Friday, December 17, 2010

In the End, the New Beginning

She looked at me and said, "I hope you don't expect me to have anything really cool planned, because I don't. I just wanted to spend time with you."

If she only knew how much her just wanting to spend time with me means.

I replied, "I don't care what we do. But I think we should set some ground rules: 1. I don't have to make any decisions. 2. Topics of conversation that are off limits: Hillcrest and Jenna."



And then we were off...
She introduced me to "crack tea" (which I didn't care for).
We did some Christmas shopping.
Spent WAY too much time in T.J. Maxx, but loved every second of it.
Figured out each others' favorite smells.
Laughed a lot.
Talked about normal things; you know, not work.
Sampled liquor that tasted like a cinnamon roll (or a Snickerdoodle, depending on your taste buds)
Did I mention we laughed a lot?
Basically, we spent a few hours learning how to just be friends.

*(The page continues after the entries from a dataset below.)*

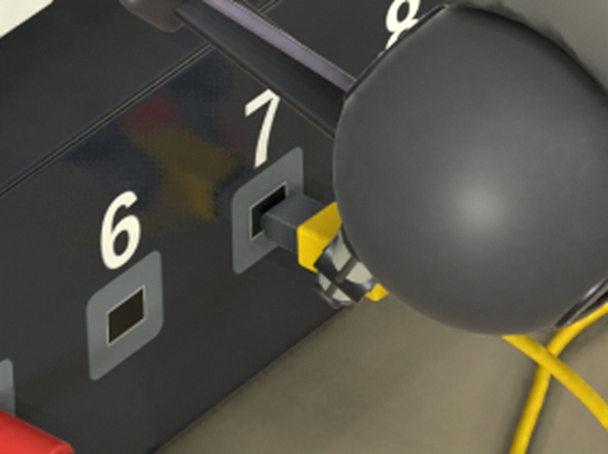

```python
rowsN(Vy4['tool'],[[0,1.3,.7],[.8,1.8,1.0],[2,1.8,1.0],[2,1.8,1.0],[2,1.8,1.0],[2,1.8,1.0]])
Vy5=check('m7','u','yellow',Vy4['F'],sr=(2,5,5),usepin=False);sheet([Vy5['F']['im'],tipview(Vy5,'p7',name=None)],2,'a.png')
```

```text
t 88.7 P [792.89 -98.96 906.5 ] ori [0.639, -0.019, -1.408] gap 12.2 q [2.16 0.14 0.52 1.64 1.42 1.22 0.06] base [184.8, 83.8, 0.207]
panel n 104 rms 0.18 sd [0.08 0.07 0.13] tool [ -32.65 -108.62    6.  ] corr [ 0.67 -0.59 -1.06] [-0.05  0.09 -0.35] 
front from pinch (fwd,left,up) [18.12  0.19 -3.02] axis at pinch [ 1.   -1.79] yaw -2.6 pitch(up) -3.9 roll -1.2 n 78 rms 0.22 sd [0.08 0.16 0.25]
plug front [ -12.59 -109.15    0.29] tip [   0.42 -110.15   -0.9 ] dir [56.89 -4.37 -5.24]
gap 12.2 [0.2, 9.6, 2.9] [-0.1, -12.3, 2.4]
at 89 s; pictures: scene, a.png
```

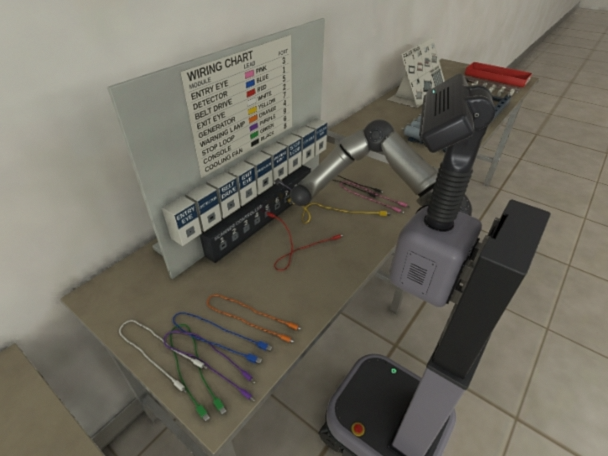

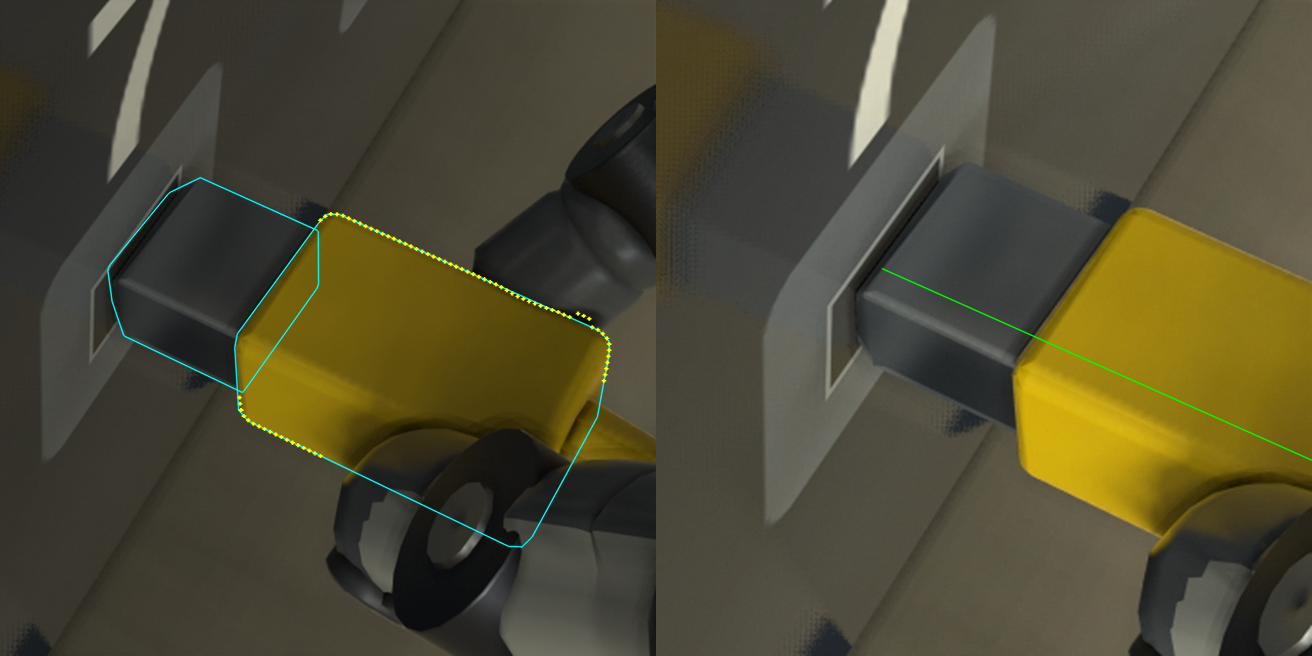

And although I was exhausted, stressed out, and sick, all those things were put on hold for the few hours we spent together and I left her that evening feeling a little bit rejuvenated and pretty excited.


Thursday, December 9, 2010

I heard these words last night: "It's an honor to be your friend."




...talk about a humbling experience.

Saturday, December 4, 2010

Another One Bites the Dust

Another week down...survived.
This past week hit me like a train. My heart was already a bit tender from being at home for the holiday, so the events of the past 7 days didn't meet all the normal guards.


The week started off great -- visited a friend's church, had a great lunch, and made a new friend...a wonderful Sunday.

Anyone who walked into the Clay County office Monday afternoon found JB, Katie and I sitting on the floor, just talking. Not a lot of work got done, but it was so good.

Tuesday morning was a little overwhelming, but the day was redeemed by the evening's events. Over the past few months I have had several opportunities to tell the Hillcrest story; Tuesday evening I got that opportunity at Birthright. I sat in a living room with about 12 others and shared about Hillcrest for well over an hour. As I was leaving, one of the women pulled me aside and said, "It is very evident you love your organization. I loved listening to you talk about it." You can't even understand how much that meant to me. Seriously.

Wednesday was tough. I had to face a failure and come to terms with its consequences. Talking about it for the first time made it that much more difficult, but thankfully that was a conversation with Jed. She met the frustration and disappointment I had (have) with myself with a much needed embrace and these words, "I'm proud of you." Later that night I heard those same words from Sam. Sometimes it's funny the way God chooses to bless us -- this day He used a difficult situation to bring encouragement from two very important women in my life. And I'm grateful. (Sam and Jed: If you're reading this, thank you. You have no idea how much your words mean to me.)

Thursday my commitment to Hillcrest faltered. I didn't want to be there, like at all. Several residents tested my patience. I didn't feel like a good Case Manager. And I missed Lighting of the Quad because I was at the office until 9pm. I just wanted to be a student, but couldn't.

Friday was just...good. Clay County was good; we got a lot done and are feeling really good about Christmas next week. And I was out of Kansas by 4:30...I almost didn't know what to do with myself leaving the office while it was still light out! Friday night meant dinner at Brett's house, which is always wonderful -- this time was no exception. It was refreshing to be social, as I don't get much of that these days.

This morning Kate and I ventured into KC to start my apartment search; and, overall, it went well. AND...Finetime Family Christmas is tonight; my tacky Christmas sweater has been itching to get out of my closet.





Not a very exciting post. I think it was more for my sake, I've needed to process everything.